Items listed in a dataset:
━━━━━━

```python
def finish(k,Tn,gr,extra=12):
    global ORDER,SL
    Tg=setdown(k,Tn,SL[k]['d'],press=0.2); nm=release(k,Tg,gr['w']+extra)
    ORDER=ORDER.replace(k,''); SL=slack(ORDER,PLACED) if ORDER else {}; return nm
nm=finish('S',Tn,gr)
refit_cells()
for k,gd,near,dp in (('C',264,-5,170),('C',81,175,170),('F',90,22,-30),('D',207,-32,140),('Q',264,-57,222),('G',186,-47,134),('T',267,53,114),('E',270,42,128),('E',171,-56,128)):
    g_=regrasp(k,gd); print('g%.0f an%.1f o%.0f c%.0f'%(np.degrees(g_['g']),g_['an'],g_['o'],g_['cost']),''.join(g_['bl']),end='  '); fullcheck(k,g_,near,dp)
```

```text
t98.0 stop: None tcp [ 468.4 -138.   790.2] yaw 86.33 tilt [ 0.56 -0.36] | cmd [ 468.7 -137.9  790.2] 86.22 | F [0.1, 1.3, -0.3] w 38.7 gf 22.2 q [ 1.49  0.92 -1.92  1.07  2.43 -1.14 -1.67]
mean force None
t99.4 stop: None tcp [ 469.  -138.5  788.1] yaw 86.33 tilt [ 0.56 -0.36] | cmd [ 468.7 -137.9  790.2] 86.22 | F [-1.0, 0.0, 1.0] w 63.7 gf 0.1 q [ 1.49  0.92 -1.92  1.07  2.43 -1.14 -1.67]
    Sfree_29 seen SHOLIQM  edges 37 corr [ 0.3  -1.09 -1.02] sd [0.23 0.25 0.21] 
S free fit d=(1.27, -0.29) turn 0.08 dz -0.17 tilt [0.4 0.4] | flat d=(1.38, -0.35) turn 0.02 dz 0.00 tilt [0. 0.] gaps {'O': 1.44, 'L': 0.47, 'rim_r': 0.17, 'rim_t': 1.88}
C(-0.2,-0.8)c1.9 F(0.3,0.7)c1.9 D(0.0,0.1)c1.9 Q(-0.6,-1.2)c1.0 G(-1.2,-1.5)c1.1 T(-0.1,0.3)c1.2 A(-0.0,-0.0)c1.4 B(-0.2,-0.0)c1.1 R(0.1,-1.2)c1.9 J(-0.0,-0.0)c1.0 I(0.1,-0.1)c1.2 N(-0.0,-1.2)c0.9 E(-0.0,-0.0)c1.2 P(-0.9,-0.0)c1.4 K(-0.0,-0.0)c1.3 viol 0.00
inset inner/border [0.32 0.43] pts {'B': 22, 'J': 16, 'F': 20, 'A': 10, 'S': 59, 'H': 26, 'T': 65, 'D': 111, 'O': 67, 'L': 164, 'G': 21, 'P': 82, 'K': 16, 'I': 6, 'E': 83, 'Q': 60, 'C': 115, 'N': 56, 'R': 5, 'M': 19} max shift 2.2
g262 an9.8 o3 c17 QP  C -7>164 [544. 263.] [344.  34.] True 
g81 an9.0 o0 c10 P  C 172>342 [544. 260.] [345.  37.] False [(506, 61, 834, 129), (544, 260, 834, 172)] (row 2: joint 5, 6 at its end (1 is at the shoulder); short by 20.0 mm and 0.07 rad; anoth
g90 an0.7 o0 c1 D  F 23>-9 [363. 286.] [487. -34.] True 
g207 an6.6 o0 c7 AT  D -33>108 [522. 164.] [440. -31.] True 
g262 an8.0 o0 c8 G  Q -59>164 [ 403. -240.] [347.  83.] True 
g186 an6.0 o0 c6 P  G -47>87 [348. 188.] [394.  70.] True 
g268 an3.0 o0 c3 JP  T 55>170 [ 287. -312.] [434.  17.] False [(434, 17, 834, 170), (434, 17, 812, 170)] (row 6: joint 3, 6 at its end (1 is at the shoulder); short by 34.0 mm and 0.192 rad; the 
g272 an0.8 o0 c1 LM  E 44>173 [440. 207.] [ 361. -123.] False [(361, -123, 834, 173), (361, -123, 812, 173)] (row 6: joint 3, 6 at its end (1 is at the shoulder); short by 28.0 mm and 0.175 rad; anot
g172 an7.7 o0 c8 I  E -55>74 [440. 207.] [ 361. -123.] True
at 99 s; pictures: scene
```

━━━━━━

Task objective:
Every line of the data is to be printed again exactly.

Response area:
```python
def finish(k,Tn,gr,extra=12):
    global ORDER,SL
    Tg=setdown(k,Tn,SL[k]['d'],press=0.2); nm=release(k,Tg,gr['w']+extra)
    ORDER=ORDER.replace(k,''); SL=slack(ORDER,PLACED) if ORDER else {}; return nm
nm=finish('S',Tn,gr)
refit_cells()
for k,gd,near,dp in (('C',264,-5,170),('C',81,175,170),('F',90,22,-30),('D',207,-32,140),('Q',264,-57,222),('G',186,-47,134),('T',267,53,114),('E',270,42,128),('E',171,-56,128)):
    g_=regrasp(k,gd); print('g%.0f an%.1f o%.0f c%.0f'%(np.degrees(g_['g']),g_['an'],g_['o'],g_['cost']),''.join(g_['bl']),end='  '); fullcheck(k,g_,near,dp)
```

```text
t98.0 stop: None tcp [ 468.4 -138.   790.2] yaw 86.33 tilt [ 0.56 -0.36] | cmd [ 468.7 -137.9  790.2] 86.22 | F [0.1, 1.3, -0.3] w 38.7 gf 22.2 q [ 1.49  0.92 -1.92  1.07  2.43 -1.14 -1.67]
mean force None
t99.4 stop: None tcp [ 469.  -138.5  788.1] yaw 86.33 tilt [ 0.56 -0.36] | cmd [ 468.7 -137.9  790.2] 86.22 | F [-1.0, 0.0, 1.0] w 63.7 gf 0.1 q [ 1.49  0.92 -1.92  1.07  2.43 -1.14 -1.67]
    Sfree_29 seen SHOLIQM  edges 37 corr [ 0.3  -1.09 -1.02] sd [0.23 0.25 0.21] 
S free fit d=(1.27, -0.29) turn 0.08 dz -0.17 tilt [0.4 0.4] | flat d=(1.38, -0.35) turn 0.02 dz 0.00 tilt [0. 0.] gaps {'O': 1.44, 'L': 0.47, 'rim_r': 0.17, 'rim_t': 1.88}
C(-0.2,-0.8)c1.9 F(0.3,0.7)c1.9 D(0.0,0.1)c1.9 Q(-0.6,-1.2)c1.0 G(-1.2,-1.5)c1.1 T(-0.1,0.3)c1.2 A(-0.0,-0.0)c1.4 B(-0.2,-0.0)c1.1 R(0.1,-1.2)c1.9 J(-0.0,-0.0)c1.0 I(0.1,-0.1)c1.2 N(-0.0,-1.2)c0.9 E(-0.0,-0.0)c1.2 P(-0.9,-0.0)c1.4 K(-0.0,-0.0)c1.3 viol 0.00
inset inner/border [0.32 0.43] pts {'B': 22, 'J': 16, 'F': 20, 'A': 10, 'S': 59, 'H': 26, 'T': 65, 'D': 111, 'O': 67, 'L': 164, 'G': 21, 'P': 82, 'K': 16, 'I': 6, 'E': 83, 'Q': 60, 'C': 115, 'N': 56, 'R': 5, 'M': 19} max shift 2.2
g262 an9.8 o3 c17 QP  C -7>164 [544. 263.] [344.  34.] True 
g81 an9.0 o0 c10 P  C 172>342 [544. 260.] [345.  37.] False [(506, 61, 834, 129), (544, 260, 834, 172)] (row 2: joint 5, 6 at its end (1 is at the shoulder); short by 20.0 mm and 0.07 rad; anoth
g90 an0.7 o0 c1 D  F 23>-9 [363. 286.] [487. -34.] True 
g207 an6.6 o0 c7 AT  D -33>108 [522. 164.] [440. -31.] True 
g262 an8.0 o0 c8 G  Q -59>164 [ 403. -240.] [347.  83.] True 
g186 an6.0 o0 c6 P  G -47>87 [348. 188.] [394.  70.] True 
g268 an3.0 o0 c3 JP  T 55>170 [ 287. -312.] [434.  17.] False [(434, 17, 834, 170), (434, 17, 812, 170)] (row 6: joint 3, 6 at its end (1 is at the shoulder); short by 34.0 mm and 0.192 rad; the 
g272 an0.8 o0 c1 LM  E 44>173 [440. 207.] [ 361. -123.] False [(361, -123, 834, 173), (361, -123, 812, 173)] (row 6: joint 3, 6 at its end (1 is at the shoulder); short by 28.0 mm and 0.175 rad; anot
g172 an7.7 o0 c8 I  E -55>74 [440. 207.] [ 361. -123.] True
at 99 s; pictures: scene
```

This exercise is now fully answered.